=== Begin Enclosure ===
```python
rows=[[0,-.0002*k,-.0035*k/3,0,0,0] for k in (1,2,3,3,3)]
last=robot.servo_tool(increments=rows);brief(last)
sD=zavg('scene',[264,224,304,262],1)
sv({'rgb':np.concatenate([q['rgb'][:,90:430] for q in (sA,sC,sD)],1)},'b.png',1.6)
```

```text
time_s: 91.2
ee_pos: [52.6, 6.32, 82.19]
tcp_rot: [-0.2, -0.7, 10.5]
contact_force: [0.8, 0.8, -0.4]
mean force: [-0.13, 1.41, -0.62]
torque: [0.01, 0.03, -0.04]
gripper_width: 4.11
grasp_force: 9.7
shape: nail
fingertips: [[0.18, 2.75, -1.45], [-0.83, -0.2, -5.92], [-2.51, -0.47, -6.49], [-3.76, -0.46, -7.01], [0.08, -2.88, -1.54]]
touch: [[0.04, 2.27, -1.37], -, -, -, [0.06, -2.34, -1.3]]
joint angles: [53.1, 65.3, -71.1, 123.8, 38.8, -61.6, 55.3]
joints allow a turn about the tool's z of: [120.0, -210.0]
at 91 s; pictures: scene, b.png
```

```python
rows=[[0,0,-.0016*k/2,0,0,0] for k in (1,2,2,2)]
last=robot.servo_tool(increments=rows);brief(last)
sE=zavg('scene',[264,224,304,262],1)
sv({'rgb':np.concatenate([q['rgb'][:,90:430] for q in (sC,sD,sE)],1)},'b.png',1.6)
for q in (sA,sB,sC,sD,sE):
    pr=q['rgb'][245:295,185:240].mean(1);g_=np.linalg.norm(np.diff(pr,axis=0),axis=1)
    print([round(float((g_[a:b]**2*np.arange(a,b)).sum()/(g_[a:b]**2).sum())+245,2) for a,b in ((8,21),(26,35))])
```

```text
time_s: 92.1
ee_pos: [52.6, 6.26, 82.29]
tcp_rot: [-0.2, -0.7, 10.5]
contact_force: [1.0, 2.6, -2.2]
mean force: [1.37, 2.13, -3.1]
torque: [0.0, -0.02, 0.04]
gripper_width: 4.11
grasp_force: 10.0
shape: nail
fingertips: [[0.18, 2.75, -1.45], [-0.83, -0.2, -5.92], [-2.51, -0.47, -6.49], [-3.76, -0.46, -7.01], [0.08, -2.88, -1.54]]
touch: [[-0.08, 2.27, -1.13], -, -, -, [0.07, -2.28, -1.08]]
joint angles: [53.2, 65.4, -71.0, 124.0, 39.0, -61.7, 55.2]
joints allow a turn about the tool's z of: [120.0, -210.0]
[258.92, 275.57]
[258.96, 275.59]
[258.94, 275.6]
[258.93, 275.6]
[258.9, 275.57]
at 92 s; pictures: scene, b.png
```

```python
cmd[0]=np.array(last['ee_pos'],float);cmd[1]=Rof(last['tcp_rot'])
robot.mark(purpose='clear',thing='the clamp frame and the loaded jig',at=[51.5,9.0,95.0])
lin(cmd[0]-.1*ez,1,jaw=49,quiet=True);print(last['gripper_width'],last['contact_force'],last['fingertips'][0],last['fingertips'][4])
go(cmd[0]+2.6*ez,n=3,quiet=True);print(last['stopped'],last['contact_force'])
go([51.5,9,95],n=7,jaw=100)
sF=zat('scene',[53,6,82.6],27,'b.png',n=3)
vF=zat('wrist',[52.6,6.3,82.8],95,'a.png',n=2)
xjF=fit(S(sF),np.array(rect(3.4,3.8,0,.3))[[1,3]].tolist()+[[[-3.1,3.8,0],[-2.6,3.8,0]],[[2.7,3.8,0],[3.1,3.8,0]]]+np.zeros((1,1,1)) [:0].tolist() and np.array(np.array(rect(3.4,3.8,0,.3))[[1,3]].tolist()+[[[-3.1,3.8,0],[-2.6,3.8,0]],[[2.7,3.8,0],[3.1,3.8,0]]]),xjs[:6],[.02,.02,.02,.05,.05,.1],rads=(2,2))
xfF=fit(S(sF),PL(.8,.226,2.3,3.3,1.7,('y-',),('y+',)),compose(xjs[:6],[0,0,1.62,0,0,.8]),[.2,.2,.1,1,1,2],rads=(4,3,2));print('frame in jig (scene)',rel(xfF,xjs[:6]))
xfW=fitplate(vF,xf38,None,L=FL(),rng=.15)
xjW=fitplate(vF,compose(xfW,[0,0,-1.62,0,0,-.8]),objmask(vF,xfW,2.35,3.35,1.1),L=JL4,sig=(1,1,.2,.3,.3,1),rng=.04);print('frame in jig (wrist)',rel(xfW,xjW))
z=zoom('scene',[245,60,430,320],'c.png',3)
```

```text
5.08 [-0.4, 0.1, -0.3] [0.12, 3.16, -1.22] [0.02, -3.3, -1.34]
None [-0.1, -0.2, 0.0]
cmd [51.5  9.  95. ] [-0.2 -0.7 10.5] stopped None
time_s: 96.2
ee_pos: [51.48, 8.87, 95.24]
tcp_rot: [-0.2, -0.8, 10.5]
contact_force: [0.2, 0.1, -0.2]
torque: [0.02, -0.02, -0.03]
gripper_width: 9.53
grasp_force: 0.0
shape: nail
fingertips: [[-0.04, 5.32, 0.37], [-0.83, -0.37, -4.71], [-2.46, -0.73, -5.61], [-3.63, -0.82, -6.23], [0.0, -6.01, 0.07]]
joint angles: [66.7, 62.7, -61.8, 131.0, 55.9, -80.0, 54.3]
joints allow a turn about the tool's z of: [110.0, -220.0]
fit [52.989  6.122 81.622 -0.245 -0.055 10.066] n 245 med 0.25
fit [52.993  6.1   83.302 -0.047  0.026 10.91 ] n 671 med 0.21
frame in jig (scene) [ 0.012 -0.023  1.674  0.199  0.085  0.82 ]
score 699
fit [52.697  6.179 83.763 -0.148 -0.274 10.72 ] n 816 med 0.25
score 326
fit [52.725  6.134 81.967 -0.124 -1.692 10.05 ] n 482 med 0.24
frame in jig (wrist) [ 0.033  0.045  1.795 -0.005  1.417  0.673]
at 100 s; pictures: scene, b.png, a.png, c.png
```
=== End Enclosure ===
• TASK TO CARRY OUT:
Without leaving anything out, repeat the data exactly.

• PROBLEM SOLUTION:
```python
rows=[[0,-.0002*k,-.0035*k/3,0,0,0] for k in (1,2,3,3,3)]
last=robot.servo_tool(increments=rows);brief(last)
sD=zavg('scene',[264,224,304,262],1)
sv({'rgb':np.concatenate([q['rgb'][:,90:430] for q in (sA,sC,sD)],1)},'b.png',1.6)
```

```text
time_s: 91.2
ee_pos: [52.6, 6.32, 82.19]
tcp_rot: [-0.2, -0.7, 10.5]
contact_force: [0.8, 0.8, -0.4]
mean force: [-0.13, 1.41, -0.62]
torque: [0.01, 0.03, -0.04]
gripper_width: 4.11
grasp_force: 9.7
shape: nail
fingertips: [[0.18, 2.75, -1.45], [-0.83, -0.2, -5.92], [-2.51, -0.47, -6.49], [-3.76, -0.46, -7.01], [0.08, -2.88, -1.54]]
touch: [[0.04, 2.27, -1.37], -, -, -, [0.06, -2.34, -1.3]]
joint angles: [53.1, 65.3, -71.1, 123.8, 38.8, -61.6, 55.3]
joints allow a turn about the tool's z of: [120.0, -210.0]
at 91 s; pictures: scene, b.png
```

```python
rows=[[0,0,-.0016*k/2,0,0,0] for k in (1,2,2,2)]
last=robot.servo_tool(increments=rows);brief(last)
sE=zavg('scene',[264,224,304,262],1)
sv({'rgb':np.concatenate([q['rgb'][:,90:430] for q in (sC,sD,sE)],1)},'b.png',1.6)
for q in (sA,sB,sC,sD,sE):
    pr=q['rgb'][245:295,185:240].mean(1);g_=np.linalg.norm(np.diff(pr,axis=0),axis=1)
    print([round(float((g_[a:b]**2*np.arange(a,b)).sum()/(g_[a:b]**2).sum())+245,2) for a,b in ((8,21),(26,35))])
```

```text
time_s: 92.1
ee_pos: [52.6, 6.26, 82.29]
tcp_rot: [-0.2, -0.7, 10.5]
contact_force: [1.0, 2.6, -2.2]
mean force: [1.37, 2.13, -3.1]
torque: [0.0, -0.02, 0.04]
gripper_width: 4.11
grasp_force: 10.0
shape: nail
fingertips: [[0.18, 2.75, -1.45], [-0.83, -0.2, -5.92], [-2.51, -0.47, -6.49], [-3.76, -0.46, -7.01], [0.08, -2.88, -1.54]]
touch: [[-0.08, 2.27, -1.13], -, -, -, [0.07, -2.28, -1.08]]
joint angles: [53.2, 65.4, -71.0, 124.0, 39.0, -61.7, 55.2]
joints allow a turn about the tool's z of: [120.0, -210.0]
[258.92, 275.57]
[258.96, 275.59]
[258.94, 275.6]
[258.93, 275.6]
[258.9, 275.57]
at 92 s; pictures: scene, b.png
```

```python
cmd[0]=np.array(last['ee_pos'],float);cmd[1]=Rof(last['tcp_rot'])
robot.mark(purpose='clear',thing='the clamp frame and the loaded jig',at=[51.5,9.0,95.0])
lin(cmd[0]-.1*ez,1,jaw=49,quiet=True);print(last['gripper_width'],last['contact_force'],last['fingertips'][0],last['fingertips'][4])
go(cmd[0]+2.6*ez,n=3,quiet=True);print(last['stopped'],last['contact_force'])
go([51.5,9,95],n=7,jaw=100)
sF=zat('scene',[53,6,82.6],27,'b.png',n=3)
vF=zat('wrist',[52.6,6.3,82.8],95,'a.png',n=2)
xjF=fit(S(sF),np.array(rect(3.4,3.8,0,.3))[[1,3]].tolist()+[[[-3.1,3.8,0],[-2.6,3.8,0]],[[2.7,3.8,0],[3.1,3.8,0]]]+np.zeros((1,1,1)) [:0].tolist() and np.array(np.array(rect(3.4,3.8,0,.3))[[1,3]].tolist()+[[[-3.1,3.8,0],[-2.6,3.8,0]],[[2.7,3.8,0],[3.1,3.8,0]]]),xjs[:6],[.02,.02,.02,.05,.05,.1],rads=(2,2))
xfF=fit(S(sF),PL(.8,.226,2.3,3.3,1.7,('y-',),('y+',)),compose(xjs[:6],[0,0,1.62,0,0,.8]),[.2,.2,.1,1,1,2],rads=(4,3,2));print('frame in jig (scene)',rel(xfF,xjs[:6]))
xfW=fitplate(vF,xf38,None,L=FL(),rng=.15)
xjW=fitplate(vF,compose(xfW,[0,0,-1.62,0,0,-.8]),objmask(vF,xfW,2.35,3.35,1.1),L=JL4,sig=(1,1,.2,.3,.3,1),rng=.04);print('frame in jig (wrist)',rel(xfW,xjW))
z=zoom('scene',[245,60,430,320],'c.png',3)
```

```text
5.08 [-0.4, 0.1, -0.3] [0.12, 3.16, -1.22] [0.02, -3.3, -1.34]
None [-0.1, -0.2, 0.0]
cmd [51.5  9.  95. ] [-0.2 -0.7 10.5] stopped None
time_s: 96.2
ee_pos: [51.48, 8.87, 95.24]
tcp_rot: [-0.2, -0.8, 10.5]
contact_force: [0.2, 0.1, -0.2]
torque: [0.02, -0.02, -0.03]
gripper_width: 9.53
grasp_force: 0.0
shape: nail
fingertips: [[-0.04, 5.32, 0.37], [-0.83, -0.37, -4.71], [-2.46, -0.73, -5.61], [-3.63, -0.82, -6.23], [0.0, -6.01, 0.07]]
joint angles: [66.7, 62.7, -61.8, 131.0, 55.9, -80.0, 54.3]
joints allow a turn about the tool's z of: [110.0, -220.0]
fit [52.989  6.122 81.622 -0.245 -0.055 10.066] n 245 med 0.25
fit [52.993  6.1   83.302 -0.047  0.026 10.91 ] n 671 med 0.21
frame in jig (scene) [ 0.012 -0.023  1.674  0.199  0.085  0.82 ]
score 699
fit [52.697  6.179 83.763 -0.148 -0.274 10.72 ] n 816 med 0.25
score 326
fit [52.725  6.134 81.967 -0.124 -1.692 10.05 ] n 482 med 0.24
frame in jig (wrist) [ 0.033  0.045  1.795 -0.005  1.417  0.673]
at 100 s; pictures: scene, b.png, a.png, c.png
```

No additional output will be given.